Quelques repères pour ne pas rater cette période :
- Préparez l'arrivée avant le jour J. Accès, code, casier, matériel, présentation à l'équipe. Rien de pire que d'arriver et de sentir que personne ne vous attendait.
- Désignez un binôme. Un référent — vétérinaire confirmé ou ASV expérimentée — vers qui se tourner sans hésiter les premières semaines. Ça vaut tous les manuels d'accueil.
- Montez en charge progressivement. On ne lâche pas quelqu'un seul sur une garde de nuit le premier week-end. On observe, on accompagne, on donne de l'autonomie au fur et à mesure.
- Faites des points réguliers. Un vrai échange à quinze jours, puis à un mois. Pas un entretien formel : juste « comment tu te sens, qu'est-ce qui coince ».
Les erreurs qui font fuir une recrue
Recruter coûte cher — en temps, en énergie, parfois en frais. Le vrai gâchis, c'est de perdre quelqu'un qu'on vient tout juste de convaincre. Quelques classiques à éviter :
- Le grand écart entre l'annonce et la réalité. Promettre du confort et livrer des semaines à rallonge. La confiance ne s'en remet pas.
- Le planning subi.

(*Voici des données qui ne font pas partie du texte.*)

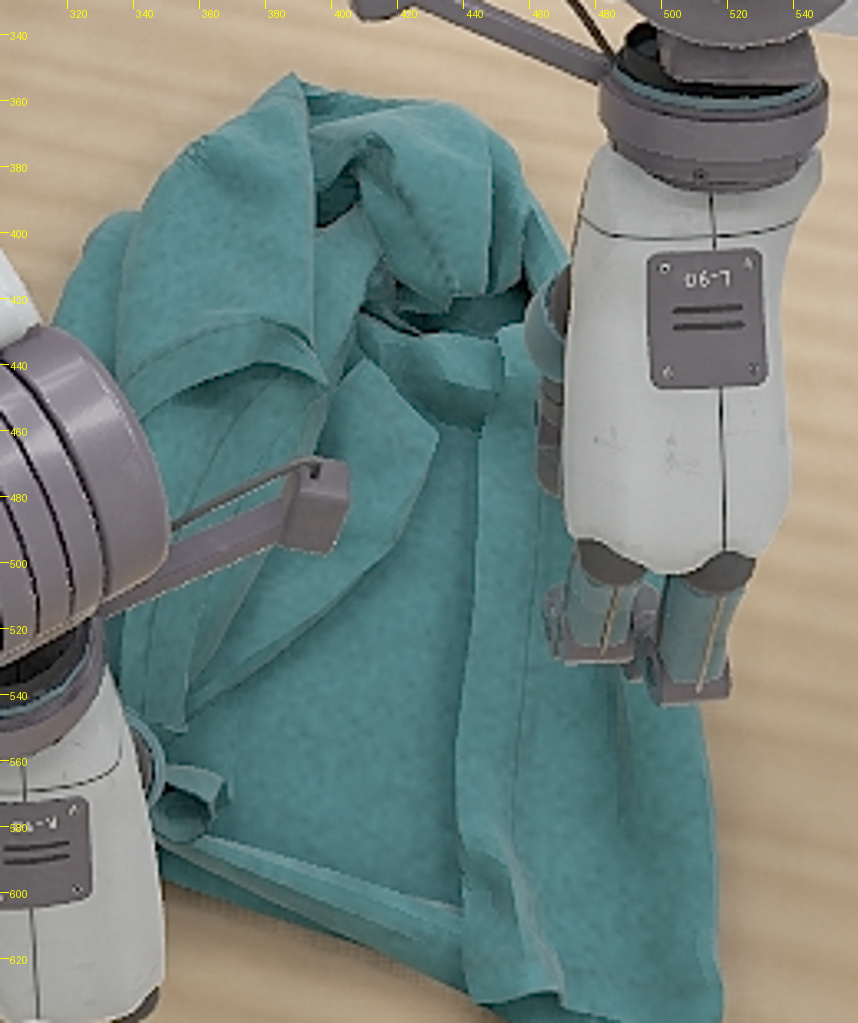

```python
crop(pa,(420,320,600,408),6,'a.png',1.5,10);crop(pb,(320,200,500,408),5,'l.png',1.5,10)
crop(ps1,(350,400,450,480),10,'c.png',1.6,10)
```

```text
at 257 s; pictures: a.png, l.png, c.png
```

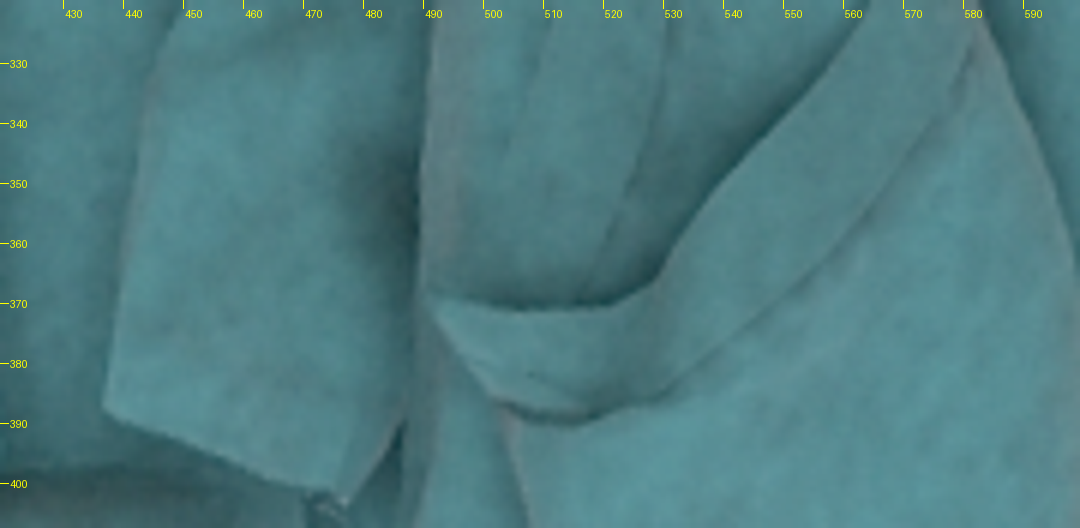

Découvrir ses gardes au dernier moment, se voir refuser tous ses congés, hériter systématiquement des créneaux dont personne ne veut. Rien n'use plus vite.
- Le silence après l'embauche. On a tout donné pour séduire, puis plus rien. Un nouveau qu'on laisse se débrouiller comprend vite qu'il ne compte pas tant que ça.

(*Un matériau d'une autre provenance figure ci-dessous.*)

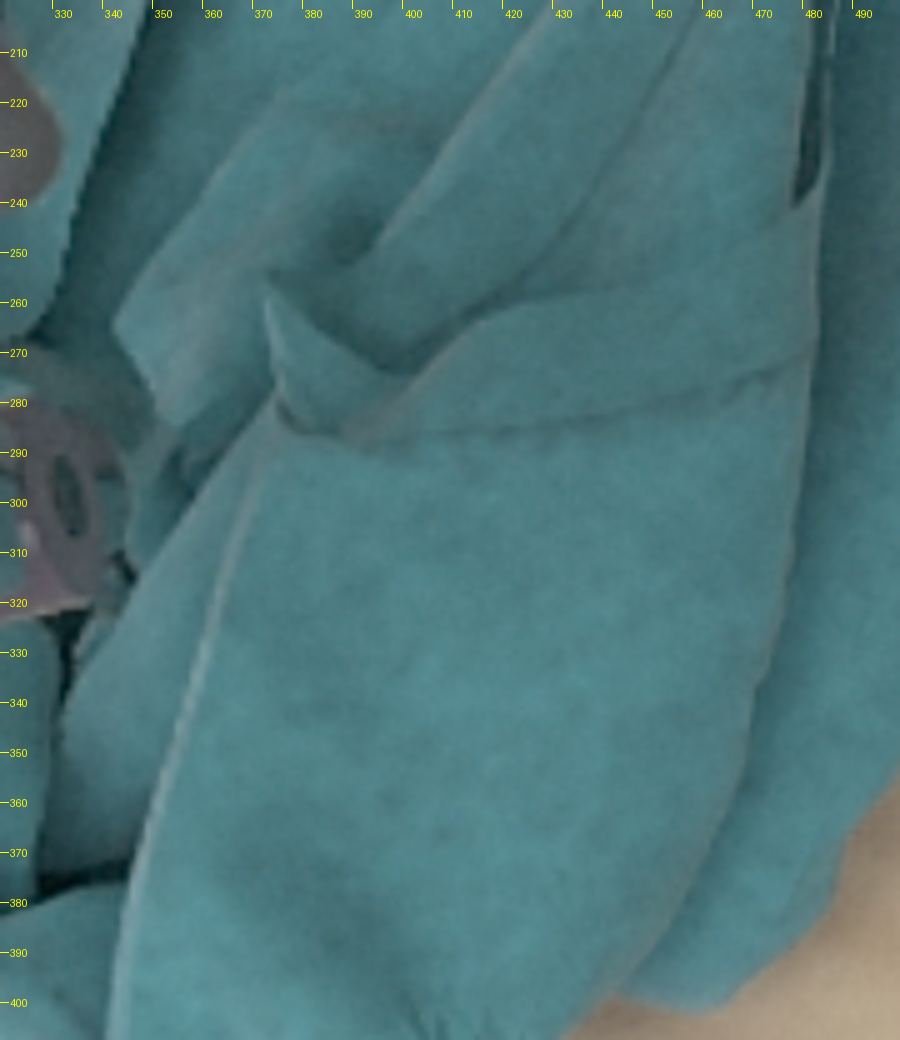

- L'iniquité perçue. Quand la nouvelle recrue sent que les règles ne sont pas les mêmes pour tout le monde, elle range son cabinet dans la case « provisoire ».
Garder le lien avec l'équipe en place
Un recrutement ne concerne jamais qu'une personne. L'équipe qui accueille a, elle aussi, son mot à dire — et ses craintes. Va-t-on lui refiler les tâches ingrates ? Le nouveau va-t-il prendre les bons créneaux ? Associer l'équipe en amont, expliquer pourquoi ce profil, comment le planning va se réorganiser, désamorce beaucoup de non-dits.
C'est aussi une question de charge : une intégration réussie soulage tout le monde, tandis qu'un départ à répétition épuise ceux qui restent et doivent tout réexpliquer à chaque fois. Ce sujet rejoint directement celui de la charge mentale du planning, et plus largement la façon de fidéliser son équipe une fois qu'elle est constituée.
Là où veteam peut aider
Disons-le franchement : veteam n'est pas un logiciel de recrutement. On ne publie pas d'annonces, on ne trie pas de CV. Là où l'outil est utile, c'est sur ce qui vient juste après — l'organisation dans laquelle votre recrue va atterrir.
Montrer un planning clair et équitable dès l'entretien, donner à un nouveau vétérinaire une vue nette de ses semaines, de ses gardes et de ses congés dès son arrivée, répartir la charge de façon transparente entre tous : c'est précisément ce pour quoi veteam est pensé. Une intégration se joue beaucoup sur ces détails d'organisation, et un planning lisible envoie un signal simple — ici, les choses sont carrées et personne n'est laissé de côté.
En résumé
Recruter un vétérinaire ne s'arrête pas à la signature. Une annonce honnête attire les bons profils ; un entretien franc, planning à l'appui, les rassure ; et ce sont les premières semaines — binôme, montée en charge progressive, points réguliers — qui transforment une embauche en fidélité durable. Évitez le grand écart entre promesse et réalité, soignez l'équité, embarquez l'équipe en place. Le reste suit.